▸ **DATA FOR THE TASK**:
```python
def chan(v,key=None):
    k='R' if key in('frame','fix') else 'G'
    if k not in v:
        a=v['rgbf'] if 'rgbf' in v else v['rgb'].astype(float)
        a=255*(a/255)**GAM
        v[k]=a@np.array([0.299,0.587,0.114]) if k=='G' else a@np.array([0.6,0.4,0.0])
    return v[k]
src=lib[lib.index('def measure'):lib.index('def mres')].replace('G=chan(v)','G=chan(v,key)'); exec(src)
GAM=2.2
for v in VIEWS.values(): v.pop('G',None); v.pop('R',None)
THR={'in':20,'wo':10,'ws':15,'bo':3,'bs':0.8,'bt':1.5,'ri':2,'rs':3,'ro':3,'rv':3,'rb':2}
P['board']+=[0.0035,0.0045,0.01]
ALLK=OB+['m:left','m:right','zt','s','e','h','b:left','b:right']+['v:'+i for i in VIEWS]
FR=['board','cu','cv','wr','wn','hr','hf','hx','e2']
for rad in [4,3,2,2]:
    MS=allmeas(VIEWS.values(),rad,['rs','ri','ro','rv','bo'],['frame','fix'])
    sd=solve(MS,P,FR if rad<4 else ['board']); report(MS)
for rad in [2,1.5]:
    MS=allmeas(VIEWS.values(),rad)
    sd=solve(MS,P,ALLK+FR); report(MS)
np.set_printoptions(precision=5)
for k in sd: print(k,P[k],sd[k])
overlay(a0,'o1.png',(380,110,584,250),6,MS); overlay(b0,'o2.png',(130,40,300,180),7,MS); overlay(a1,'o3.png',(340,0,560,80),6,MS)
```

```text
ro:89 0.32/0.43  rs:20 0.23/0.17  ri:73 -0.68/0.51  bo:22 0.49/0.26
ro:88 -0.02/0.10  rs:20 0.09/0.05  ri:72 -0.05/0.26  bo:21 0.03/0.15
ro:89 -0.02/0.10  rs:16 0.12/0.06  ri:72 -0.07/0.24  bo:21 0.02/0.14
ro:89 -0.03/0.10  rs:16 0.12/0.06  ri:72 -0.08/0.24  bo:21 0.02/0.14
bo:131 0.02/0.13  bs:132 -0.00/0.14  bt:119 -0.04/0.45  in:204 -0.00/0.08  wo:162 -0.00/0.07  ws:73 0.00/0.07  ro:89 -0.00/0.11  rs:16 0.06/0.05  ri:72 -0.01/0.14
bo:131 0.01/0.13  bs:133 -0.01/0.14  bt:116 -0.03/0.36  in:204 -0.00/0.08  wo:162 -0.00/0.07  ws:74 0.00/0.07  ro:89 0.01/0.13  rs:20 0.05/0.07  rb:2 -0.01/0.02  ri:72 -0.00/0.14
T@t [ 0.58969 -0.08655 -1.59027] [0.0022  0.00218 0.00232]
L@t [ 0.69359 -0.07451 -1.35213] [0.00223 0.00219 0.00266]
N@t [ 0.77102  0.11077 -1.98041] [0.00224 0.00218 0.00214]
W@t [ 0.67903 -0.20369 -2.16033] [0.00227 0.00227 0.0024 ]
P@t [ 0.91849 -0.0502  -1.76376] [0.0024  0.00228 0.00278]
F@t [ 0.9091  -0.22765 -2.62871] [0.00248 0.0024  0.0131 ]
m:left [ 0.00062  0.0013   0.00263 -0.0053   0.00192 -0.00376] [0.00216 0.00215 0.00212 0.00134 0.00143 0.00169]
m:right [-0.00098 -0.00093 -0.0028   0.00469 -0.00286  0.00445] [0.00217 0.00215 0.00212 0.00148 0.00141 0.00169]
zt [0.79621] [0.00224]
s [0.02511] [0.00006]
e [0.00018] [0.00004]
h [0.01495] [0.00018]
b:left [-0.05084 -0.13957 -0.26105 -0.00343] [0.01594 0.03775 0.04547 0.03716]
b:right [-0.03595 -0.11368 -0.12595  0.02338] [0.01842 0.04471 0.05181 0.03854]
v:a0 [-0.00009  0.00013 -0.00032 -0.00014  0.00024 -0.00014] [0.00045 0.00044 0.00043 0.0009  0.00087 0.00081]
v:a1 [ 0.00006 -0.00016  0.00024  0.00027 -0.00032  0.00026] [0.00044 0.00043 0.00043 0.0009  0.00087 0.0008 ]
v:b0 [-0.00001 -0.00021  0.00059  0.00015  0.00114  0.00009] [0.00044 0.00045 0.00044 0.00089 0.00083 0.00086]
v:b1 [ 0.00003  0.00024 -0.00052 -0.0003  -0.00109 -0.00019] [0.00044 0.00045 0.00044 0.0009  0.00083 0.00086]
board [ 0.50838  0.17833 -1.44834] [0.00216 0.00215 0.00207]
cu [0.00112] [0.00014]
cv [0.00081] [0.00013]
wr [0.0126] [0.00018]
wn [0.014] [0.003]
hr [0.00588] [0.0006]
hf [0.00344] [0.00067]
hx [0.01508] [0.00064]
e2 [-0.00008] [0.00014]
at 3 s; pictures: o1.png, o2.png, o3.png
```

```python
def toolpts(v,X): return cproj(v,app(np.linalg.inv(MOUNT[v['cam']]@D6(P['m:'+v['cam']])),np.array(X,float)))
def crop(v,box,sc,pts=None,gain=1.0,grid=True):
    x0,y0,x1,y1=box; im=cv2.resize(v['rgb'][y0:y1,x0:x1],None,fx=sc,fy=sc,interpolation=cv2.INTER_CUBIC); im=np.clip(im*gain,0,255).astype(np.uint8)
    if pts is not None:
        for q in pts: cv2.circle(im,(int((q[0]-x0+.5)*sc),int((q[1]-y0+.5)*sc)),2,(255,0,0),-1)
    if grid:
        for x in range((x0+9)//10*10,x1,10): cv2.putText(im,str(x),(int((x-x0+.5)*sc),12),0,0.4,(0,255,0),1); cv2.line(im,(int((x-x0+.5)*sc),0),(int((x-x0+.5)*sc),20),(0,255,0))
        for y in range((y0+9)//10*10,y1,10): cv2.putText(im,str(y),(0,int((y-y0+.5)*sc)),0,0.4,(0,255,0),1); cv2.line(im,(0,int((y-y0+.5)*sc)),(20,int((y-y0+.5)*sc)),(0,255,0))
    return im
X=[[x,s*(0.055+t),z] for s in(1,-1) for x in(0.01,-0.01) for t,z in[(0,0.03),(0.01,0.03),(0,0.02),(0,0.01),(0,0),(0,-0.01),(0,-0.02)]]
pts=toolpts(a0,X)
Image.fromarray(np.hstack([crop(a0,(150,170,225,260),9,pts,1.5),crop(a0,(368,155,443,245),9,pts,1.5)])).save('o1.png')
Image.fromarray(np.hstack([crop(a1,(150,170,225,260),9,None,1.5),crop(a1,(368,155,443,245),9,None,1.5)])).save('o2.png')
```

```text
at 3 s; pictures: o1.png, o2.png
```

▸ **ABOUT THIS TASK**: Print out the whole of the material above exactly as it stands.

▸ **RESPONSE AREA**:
```python
def chan(v,key=None):
    k='R' if key in('frame','fix') else 'G'
    if k not in v:
        a=v['rgbf'] if 'rgbf' in v else v['rgb'].astype(float)
        a=255*(a/255)**GAM
        v[k]=a@np.array([0.299,0.587,0.114]) if k=='G' else a@np.array([0.6,0.4,0.0])
    return v[k]
src=lib[lib.index('def measure'):lib.index('def mres')].replace('G=chan(v)','G=chan(v,key)'); exec(src)
GAM=2.2
for v in VIEWS.values(): v.pop('G',None); v.pop('R',None)
THR={'in':20,'wo':10,'ws':15,'bo':3,'bs':0.8,'bt':1.5,'ri':2,'rs':3,'ro':3,'rv':3,'rb':2}
P['board']+=[0.0035,0.0045,0.01]
ALLK=OB+['m:left','m:right','zt','s','e','h','b:left','b:right']+['v:'+i for i in VIEWS]
FR=['board','cu','cv','wr','wn','hr','hf','hx','e2']
for rad in [4,3,2,2]:
    MS=allmeas(VIEWS.values(),rad,['rs','ri','ro','rv','bo'],['frame','fix'])
    sd=solve(MS,P,FR if rad<4 else ['board']); report(MS)
for rad in [2,1.5]:
    MS=allmeas(VIEWS.values(),rad)
    sd=solve(MS,P,ALLK+FR); report(MS)
np.set_printoptions(precision=5)
for k in sd: print(k,P[k],sd[k])
overlay(a0,'o1.png',(380,110,584,250),6,MS); overlay(b0,'o2.png',(130,40,300,180),7,MS); overlay(a1,'o3.png',(340,0,560,80),6,MS)
```

```text
ro:89 0.32/0.43  rs:20 0.23/0.17  ri:73 -0.68/0.51  bo:22 0.49/0.26
ro:88 -0.02/0.10  rs:20 0.09/0.05  ri:72 -0.05/0.26  bo:21 0.03/0.15
ro:89 -0.02/0.10  rs:16 0.12/0.06  ri:72 -0.07/0.24  bo:21 0.02/0.14
ro:89 -0.03/0.10  rs:16 0.12/0.06  ri:72 -0.08/0.24  bo:21 0.02/0.14
bo:131 0.02/0.13  bs:132 -0.00/0.14  bt:119 -0.04/0.45  in:204 -0.00/0.08  wo:162 -0.00/0.07  ws:73 0.00/0.07  ro:89 -0.00/0.11  rs:16 0.06/0.05  ri:72 -0.01/0.14
bo:131 0.01/0.13  bs:133 -0.01/0.14  bt:116 -0.03/0.36  in:204 -0.00/0.08  wo:162 -0.00/0.07  ws:74 0.00/0.07  ro:89 0.01/0.13  rs:20 0.05/0.07  rb:2 -0.01/0.02  ri:72 -0.00/0.14
T@t [ 0.58969 -0.08655 -1.59027] [0.0022  0.00218 0.00232]
L@t [ 0.69359 -0.07451 -1.35213] [0.00223 0.00219 0.00266]
N@t [ 0.77102  0.11077 -1.98041] [0.00224 0.00218 0.00214]
W@t [ 0.67903 -0.20369 -2.16033] [0.00227 0.00227 0.0024 ]
P@t [ 0.91849 -0.0502  -1.76376] [0.0024  0.00228 0.00278]
F@t [ 0.9091  -0.22765 -2.62871] [0.00248 0.0024  0.0131 ]
m:left [ 0.00062  0.0013   0.00263 -0.0053   0.00192 -0.00376] [0.00216 0.00215 0.00212 0.00134 0.00143 0.00169]
m:right [-0.00098 -0.00093 -0.0028   0.00469 -0.00286  0.00445] [0.00217 0.00215 0.00212 0.00148 0.00141 0.00169]
zt [0.79621] [0.00224]
s [0.02511] [0.00006]
e [0.00018] [0.00004]
h [0.01495] [0.00018]
b:left [-0.05084 -0.13957 -0.26105 -0.00343] [0.01594 0.03775 0.04547 0.03716]
b:right [-0.03595 -0.11368 -0.12595  0.02338] [0.01842 0.04471 0.05181 0.03854]
v:a0 [-0.00009  0.00013 -0.00032 -0.00014  0.00024 -0.00014] [0.00045 0.00044 0.00043 0.0009  0.00087 0.00081]
v:a1 [ 0.00006 -0.00016  0.00024  0.00027 -0.00032  0.00026] [0.00044 0.00043 0.00043 0.0009  0.00087 0.0008 ]
v:b0 [-0.00001 -0.00021  0.00059  0.00015  0.00114  0.00009] [0.00044 0.00045 0.00044 0.00089 0.00083 0.00086]
v:b1 [ 0.00003  0.00024 -0.00052 -0.0003  -0.00109 -0.00019] [0.00044 0.00045 0.00044 0.0009  0.00083 0.00086]
board [ 0.50838  0.17833 -1.44834] [0.00216 0.00215 0.00207]
cu [0.00112] [0.00014]
cv [0.00081] [0.00013]
wr [0.0126] [0.00018]
wn [0.014] [0.003]
hr [0.00588] [0.0006]
hf [0.00344] [0.00067]
hx [0.01508] [0.00064]
e2 [-0.00008] [0.00014]
at 3 s; pictures: o1.png, o2.png, o3.png
```

```python
def toolpts(v,X): return cproj(v,app(np.linalg.inv(MOUNT[v['cam']]@D6(P['m:'+v['cam']])),np.array(X,float)))
def crop(v,box,sc,pts=None,gain=1.0,grid=True):
    x0,y0,x1,y1=box; im=cv2.resize(v['rgb'][y0:y1,x0:x1],None,fx=sc,fy=sc,interpolation=cv2.INTER_CUBIC); im=np.clip(im*gain,0,255).astype(np.uint8)
    if pts is not None:
        for q in pts: cv2.circle(im,(int((q[0]-x0+.5)*sc),int((q[1]-y0+.5)*sc)),2,(255,0,0),-1)
    if grid:
        for x in range((x0+9)//10*10,x1,10): cv2.putText(im,str(x),(int((x-x0+.5)*sc),12),0,0.4,(0,255,0),1); cv2.line(im,(int((x-x0+.5)*sc),0),(int((x-x0+.5)*sc),20),(0,255,0))
        for y in range((y0+9)//10*10,y1,10): cv2.putText(im,str(y),(0,int((y-y0+.5)*sc)),0,0.4,(0,255,0),1); cv2.line(im,(0,int((y-y0+.5)*sc)),(20,int((y-y0+.5)*sc)),(0,255,0))
    return im
X=[[x,s*(0.055+t),z] for s in(1,-1) for x in(0.01,-0.01) for t,z in[(0,0.03),(0.01,0.03),(0,0.02),(0,0.01),(0,0),(0,-0.01),(0,-0.02)]]
pts=toolpts(a0,X)
Image.fromarray(np.hstack([crop(a0,(150,170,225,260),9,pts,1.5),crop(a0,(368,155,443,245),9,pts,1.5)])).save('o1.png')
Image.fromarray(np.hstack([crop(a1,(150,170,225,260),9,None,1.5),crop(a1,(368,155,443,245),9,None,1.5)])).save('o2.png')
```

```text
at 3 s; pictures: o1.png, o2.png
```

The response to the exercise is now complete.